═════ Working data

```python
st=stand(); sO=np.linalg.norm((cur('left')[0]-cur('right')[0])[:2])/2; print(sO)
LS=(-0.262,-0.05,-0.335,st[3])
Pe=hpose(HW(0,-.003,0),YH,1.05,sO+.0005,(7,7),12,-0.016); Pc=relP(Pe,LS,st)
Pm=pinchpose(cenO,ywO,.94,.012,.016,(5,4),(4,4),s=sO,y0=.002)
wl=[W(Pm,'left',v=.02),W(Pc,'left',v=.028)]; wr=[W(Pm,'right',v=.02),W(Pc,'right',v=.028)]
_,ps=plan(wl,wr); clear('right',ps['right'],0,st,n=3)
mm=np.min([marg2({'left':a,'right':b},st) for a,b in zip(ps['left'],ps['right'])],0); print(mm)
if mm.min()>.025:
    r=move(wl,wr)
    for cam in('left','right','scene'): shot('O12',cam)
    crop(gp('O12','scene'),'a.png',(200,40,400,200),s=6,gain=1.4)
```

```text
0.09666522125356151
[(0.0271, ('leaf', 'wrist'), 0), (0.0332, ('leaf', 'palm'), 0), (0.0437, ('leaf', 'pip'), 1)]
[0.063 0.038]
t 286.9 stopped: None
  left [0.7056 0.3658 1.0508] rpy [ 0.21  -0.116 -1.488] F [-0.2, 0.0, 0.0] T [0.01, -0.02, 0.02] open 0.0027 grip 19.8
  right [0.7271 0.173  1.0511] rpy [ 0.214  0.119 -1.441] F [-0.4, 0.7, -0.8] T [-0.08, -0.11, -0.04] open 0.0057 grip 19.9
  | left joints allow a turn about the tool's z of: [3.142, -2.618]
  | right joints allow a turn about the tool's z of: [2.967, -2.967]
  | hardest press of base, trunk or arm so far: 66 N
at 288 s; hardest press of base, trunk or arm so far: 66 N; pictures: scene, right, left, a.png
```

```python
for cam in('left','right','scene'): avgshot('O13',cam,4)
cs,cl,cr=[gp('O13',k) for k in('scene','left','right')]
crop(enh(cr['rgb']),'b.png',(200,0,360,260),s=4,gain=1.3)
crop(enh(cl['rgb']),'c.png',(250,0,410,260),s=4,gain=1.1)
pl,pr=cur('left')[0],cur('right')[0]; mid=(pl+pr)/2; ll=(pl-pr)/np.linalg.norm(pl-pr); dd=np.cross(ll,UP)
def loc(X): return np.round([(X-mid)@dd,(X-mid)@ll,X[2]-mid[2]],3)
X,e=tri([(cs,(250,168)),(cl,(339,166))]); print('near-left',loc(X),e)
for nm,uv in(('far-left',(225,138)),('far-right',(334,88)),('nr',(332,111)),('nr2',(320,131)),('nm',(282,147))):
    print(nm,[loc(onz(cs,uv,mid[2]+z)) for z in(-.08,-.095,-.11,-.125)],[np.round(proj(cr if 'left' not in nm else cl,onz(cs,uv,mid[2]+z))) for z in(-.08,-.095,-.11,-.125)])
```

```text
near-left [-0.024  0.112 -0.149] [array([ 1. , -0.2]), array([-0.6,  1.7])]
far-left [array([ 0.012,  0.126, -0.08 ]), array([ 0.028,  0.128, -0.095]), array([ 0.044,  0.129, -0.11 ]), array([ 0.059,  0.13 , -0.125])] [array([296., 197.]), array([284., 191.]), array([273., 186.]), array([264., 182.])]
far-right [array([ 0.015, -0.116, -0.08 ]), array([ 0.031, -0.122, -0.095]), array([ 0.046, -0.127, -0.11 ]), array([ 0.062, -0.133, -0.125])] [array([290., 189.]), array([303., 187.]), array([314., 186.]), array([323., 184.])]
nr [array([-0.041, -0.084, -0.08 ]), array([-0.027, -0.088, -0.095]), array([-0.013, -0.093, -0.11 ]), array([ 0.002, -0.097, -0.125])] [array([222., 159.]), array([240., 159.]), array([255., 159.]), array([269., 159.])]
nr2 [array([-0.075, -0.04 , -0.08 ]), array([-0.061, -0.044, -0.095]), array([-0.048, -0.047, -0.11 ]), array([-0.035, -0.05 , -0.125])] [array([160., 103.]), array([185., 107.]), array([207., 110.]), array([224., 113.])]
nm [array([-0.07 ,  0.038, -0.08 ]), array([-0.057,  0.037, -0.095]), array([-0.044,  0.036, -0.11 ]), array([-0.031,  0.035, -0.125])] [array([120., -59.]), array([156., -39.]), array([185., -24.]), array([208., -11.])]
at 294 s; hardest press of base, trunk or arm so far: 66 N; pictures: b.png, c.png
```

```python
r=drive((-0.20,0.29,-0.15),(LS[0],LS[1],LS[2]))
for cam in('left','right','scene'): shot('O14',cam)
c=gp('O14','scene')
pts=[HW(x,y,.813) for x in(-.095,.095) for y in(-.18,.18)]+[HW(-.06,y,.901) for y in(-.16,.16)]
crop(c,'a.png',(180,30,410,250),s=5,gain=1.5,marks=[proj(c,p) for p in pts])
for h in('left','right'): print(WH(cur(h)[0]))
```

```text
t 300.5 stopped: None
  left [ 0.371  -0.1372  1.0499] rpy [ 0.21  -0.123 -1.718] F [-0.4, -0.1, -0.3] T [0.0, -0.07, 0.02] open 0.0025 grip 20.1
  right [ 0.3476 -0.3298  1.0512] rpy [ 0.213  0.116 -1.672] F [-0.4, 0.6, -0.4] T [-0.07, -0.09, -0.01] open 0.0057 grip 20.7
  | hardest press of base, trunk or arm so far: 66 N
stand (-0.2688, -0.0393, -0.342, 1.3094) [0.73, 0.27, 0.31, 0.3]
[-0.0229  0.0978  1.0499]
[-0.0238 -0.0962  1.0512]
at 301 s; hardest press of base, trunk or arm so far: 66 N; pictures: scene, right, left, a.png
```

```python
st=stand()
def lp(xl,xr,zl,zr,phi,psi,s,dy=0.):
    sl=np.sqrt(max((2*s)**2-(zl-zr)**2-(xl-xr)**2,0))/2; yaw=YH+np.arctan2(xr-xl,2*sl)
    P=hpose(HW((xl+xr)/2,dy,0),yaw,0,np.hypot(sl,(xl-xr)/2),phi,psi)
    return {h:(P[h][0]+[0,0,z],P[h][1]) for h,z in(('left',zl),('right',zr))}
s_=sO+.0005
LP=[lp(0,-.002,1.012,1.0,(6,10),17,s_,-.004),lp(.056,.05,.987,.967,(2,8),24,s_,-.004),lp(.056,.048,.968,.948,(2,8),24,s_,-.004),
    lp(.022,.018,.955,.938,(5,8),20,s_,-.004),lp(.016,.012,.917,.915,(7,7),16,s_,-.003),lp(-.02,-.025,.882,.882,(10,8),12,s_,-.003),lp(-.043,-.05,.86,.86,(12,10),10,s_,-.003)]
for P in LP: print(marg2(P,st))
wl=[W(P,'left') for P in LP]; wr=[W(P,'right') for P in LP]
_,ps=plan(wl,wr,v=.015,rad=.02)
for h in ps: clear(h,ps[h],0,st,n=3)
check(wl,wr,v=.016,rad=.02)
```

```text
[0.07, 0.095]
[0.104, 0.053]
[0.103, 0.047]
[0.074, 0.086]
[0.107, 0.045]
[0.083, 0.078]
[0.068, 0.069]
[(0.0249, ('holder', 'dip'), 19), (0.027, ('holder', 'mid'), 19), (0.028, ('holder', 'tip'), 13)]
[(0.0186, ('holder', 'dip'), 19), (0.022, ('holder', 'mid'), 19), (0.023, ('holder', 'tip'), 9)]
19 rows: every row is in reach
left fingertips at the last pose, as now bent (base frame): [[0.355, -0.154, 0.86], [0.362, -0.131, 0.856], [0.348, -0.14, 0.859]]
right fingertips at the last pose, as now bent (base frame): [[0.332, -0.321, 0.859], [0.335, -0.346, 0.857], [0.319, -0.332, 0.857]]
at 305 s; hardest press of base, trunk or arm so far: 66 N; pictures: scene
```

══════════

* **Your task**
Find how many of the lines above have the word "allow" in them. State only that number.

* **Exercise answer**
2